O destaque da última semana fica a divulgação dos dados de abate de bovinos, referentes ao mês de agosto no Mato Grosso pelo Indea-MT (Instituto de Defesa Agropecuária do Estado de Mato Grosso), que sinalizaram um recuo de 3% em comparação a julho/20, e alcançaram o menor número de bovino abatidos para um mês de agosto desde 2016.
Quem puxou o resultado para baixo foram as fêmeas, que reduziram o volume total abatido em 18% no comparativo mensal, com pouco mais de 163 mil animais encaminhados para a linha de abate. A proporção de fêmeas no total abatido chegou ao menor nível de 2020, com um valor de 33%.
Outro movimento perceptível e que começou a dar sinais da sua chegada advém dos animais de confinamento. Isso por que a participação dos animais com menos de 24 meses no abate total cresceu 6 p.p. em relação a julho/20, atingindo 29% do total abatido no mês de agosto/20, o maior volume da história, com 143,21 mil bovinos abatidos com menos de 24 meses.

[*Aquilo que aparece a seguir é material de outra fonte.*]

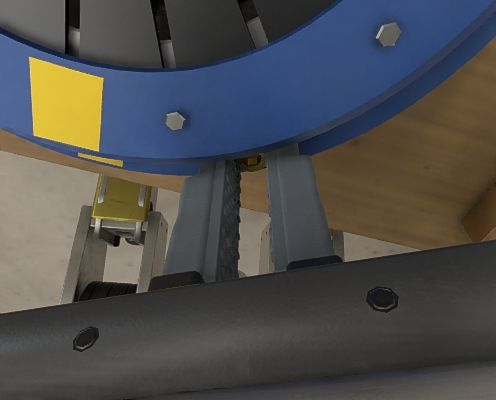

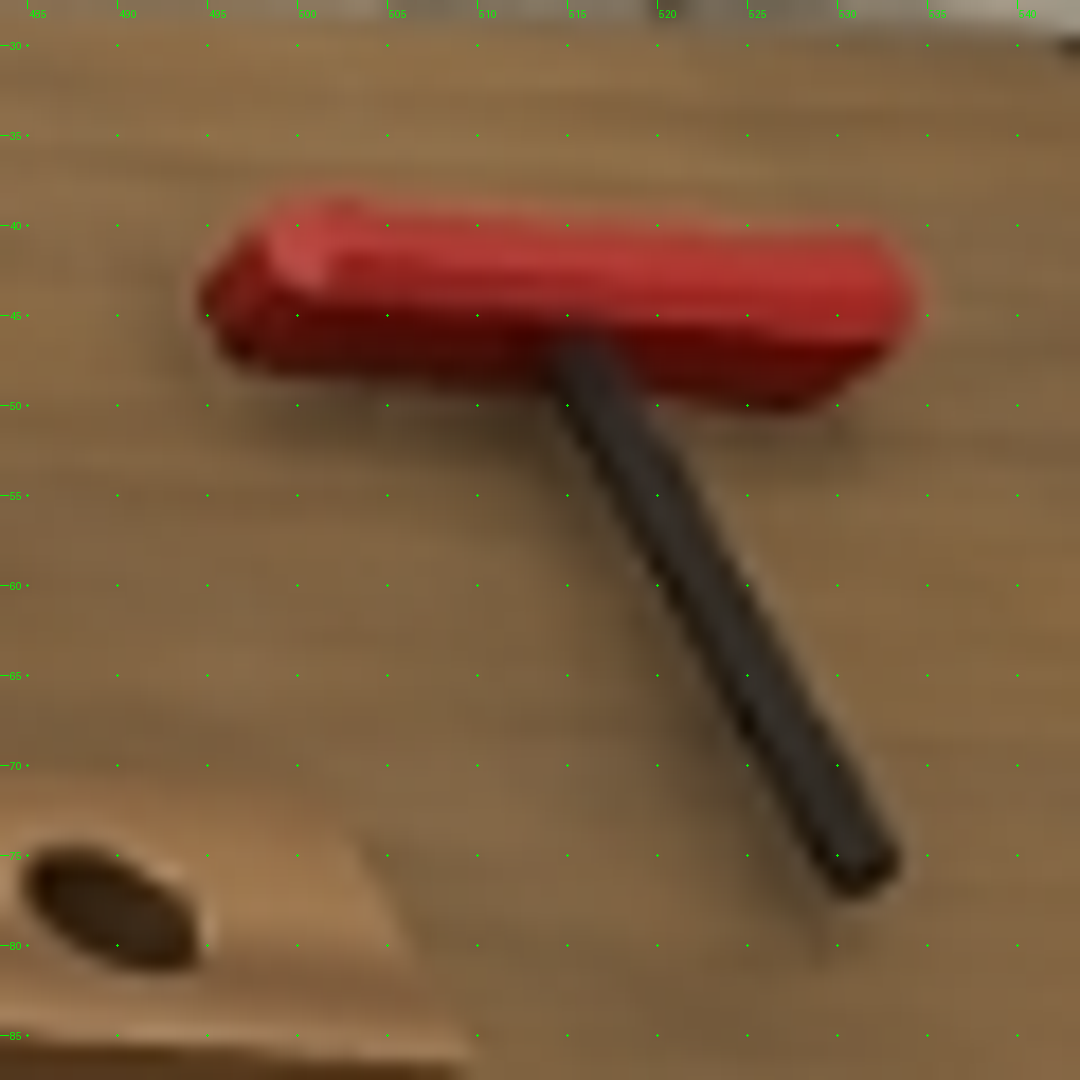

Com esse recorde no volume de animais abatidos com menos de 24 meses, uma dúvida sobre o confinamento paira no ar. Será que poderemos ter um volume de confinamento maior que o esperado? Estabelecendo-se acima até mesmo do que foi em 2019? Veremos a resposta para essas perguntas em outubro, quando de fato o mês se caracteriza por oferta de animais exclusivamente de confinamentos, diferentemente de agosto, quando há rebarba de bovinos de pasto/suplementados à pasto.

 

6. E o que está no radar?
No radar da pecuária de corte, seguem preços fortalecidos pela dificuldade na originação de animais prontos para abate, e, consequentemente, no preenchimento das programações de abate. Fato confirmado é que regiões onde há menor disponibilidade de animais, as indústrias não tem outra opção a não ser fazer ofertar maiores preços, o que tem encurtado fortemente o diferencial de base.
Além disso, a primeira quinzena do mês costuma aquecer o consumo de carne bovina, então, isso também deve continuar dando sustentação aos preços no atacado de carne bovina e aumentando a necessidade das indústrias em adquirir matéria-prima, resultando em mais um suporte para o boi gordo.
Na B3, após o movimento técnico de baixa, os contratos futuros voltaram a receber reajustes positivos, o que vai em linha com o que tem acontecido no mercado físico. Quanto a exportação, o cenário segue favorável, dado o câmbio atual e a necessidade, principalmente chinesa, de adquirir proteína animal.